It’s nearly midnight in New York’s sleazy Times Square district. A gang of 20 wild-eyed men and women are marching down Broadway, shouldering past the peep shows and street hustlers. The Crips? The Bloods? The Westies? Nah. It’s just Penn Jillette and the Movie Night mob.

Jillette, of course, is best known as the big, noisy half of Penn & Teller, those wisenheimer illusionists whose cheeky magic act is frequently featured on late-night TV and currently showcased in the off-Broadway hit, Penn & Teller Rot in Hell. But Jillette, 36, is also founder and leader of an obscure, deeply loopy cult that’s been a regular part of the Times Square scene for seven years. Once a week, every week, Jillette and his brood of Movie Night buddies meet at the Howard Johnson’s on 46th Street, take a midnight stroll through midtown Manhattan, and eventually, inevitably, wind up ( sitting in the front row of the cheesiest flick in town.

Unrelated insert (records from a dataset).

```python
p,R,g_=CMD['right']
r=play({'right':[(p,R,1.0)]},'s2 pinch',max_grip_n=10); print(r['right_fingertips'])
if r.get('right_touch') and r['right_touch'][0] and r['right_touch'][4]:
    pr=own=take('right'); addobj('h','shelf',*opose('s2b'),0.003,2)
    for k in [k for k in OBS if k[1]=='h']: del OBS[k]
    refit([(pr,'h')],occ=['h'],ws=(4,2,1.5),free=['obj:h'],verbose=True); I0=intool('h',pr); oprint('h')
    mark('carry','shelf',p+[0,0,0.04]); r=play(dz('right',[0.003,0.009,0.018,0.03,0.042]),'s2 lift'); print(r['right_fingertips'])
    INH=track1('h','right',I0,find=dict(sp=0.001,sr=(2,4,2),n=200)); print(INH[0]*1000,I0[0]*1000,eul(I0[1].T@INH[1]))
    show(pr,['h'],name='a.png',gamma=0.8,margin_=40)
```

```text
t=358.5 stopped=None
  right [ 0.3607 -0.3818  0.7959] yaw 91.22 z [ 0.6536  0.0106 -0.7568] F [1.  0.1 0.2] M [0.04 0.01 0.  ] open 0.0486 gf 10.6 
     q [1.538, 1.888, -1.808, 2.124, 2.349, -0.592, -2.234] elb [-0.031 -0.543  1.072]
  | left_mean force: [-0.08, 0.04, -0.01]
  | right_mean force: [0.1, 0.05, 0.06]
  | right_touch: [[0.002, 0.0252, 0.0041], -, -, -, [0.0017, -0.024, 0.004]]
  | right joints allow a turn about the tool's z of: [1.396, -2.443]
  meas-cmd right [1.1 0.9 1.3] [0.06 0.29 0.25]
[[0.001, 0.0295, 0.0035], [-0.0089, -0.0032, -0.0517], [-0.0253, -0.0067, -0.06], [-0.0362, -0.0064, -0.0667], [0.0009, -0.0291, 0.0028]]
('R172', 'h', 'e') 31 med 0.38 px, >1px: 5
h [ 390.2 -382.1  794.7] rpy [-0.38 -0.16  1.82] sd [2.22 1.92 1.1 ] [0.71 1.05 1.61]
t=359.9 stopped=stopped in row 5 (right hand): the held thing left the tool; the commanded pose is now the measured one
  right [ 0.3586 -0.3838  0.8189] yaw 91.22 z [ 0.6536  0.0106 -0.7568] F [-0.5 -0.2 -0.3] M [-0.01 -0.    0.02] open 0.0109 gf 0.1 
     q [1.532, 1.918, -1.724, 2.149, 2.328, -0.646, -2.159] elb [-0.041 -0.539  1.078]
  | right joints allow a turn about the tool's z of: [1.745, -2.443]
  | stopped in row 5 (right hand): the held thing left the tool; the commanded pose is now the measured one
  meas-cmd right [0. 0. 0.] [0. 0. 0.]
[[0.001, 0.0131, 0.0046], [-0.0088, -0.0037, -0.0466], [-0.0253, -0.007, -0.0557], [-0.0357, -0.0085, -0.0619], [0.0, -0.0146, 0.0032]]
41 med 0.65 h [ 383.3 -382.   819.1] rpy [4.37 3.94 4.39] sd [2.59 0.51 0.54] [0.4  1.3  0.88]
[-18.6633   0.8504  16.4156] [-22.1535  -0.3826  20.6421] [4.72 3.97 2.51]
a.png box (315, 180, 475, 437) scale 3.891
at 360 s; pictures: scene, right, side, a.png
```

”Last week we saw Problem Child 2,” booms 6’6” Jillette during a recent Movie Night outing. ”This week it’s McBain. Unless is there another John Ritter movie around? If there’s a John Ritter movie out there, we go. No discussion. That’s a Movie Night rule.”

It’s not the only rule: Movie Night is full of mandatory hand gestures, goofy code words, and inside jokes. You could see the whole nutty ritual unfold at the McBain screening: The instant the previews came on-screen, the entire group hissed on cue, ”Yessss.” Whenever the title of another film was mentioned in the dialogue (as in, ”I don’t want to be home alone tonight”), everybody whispered, ”Wow.” When the film showed an establishing shot of a city, any city, the group muttered, ”Chicago.”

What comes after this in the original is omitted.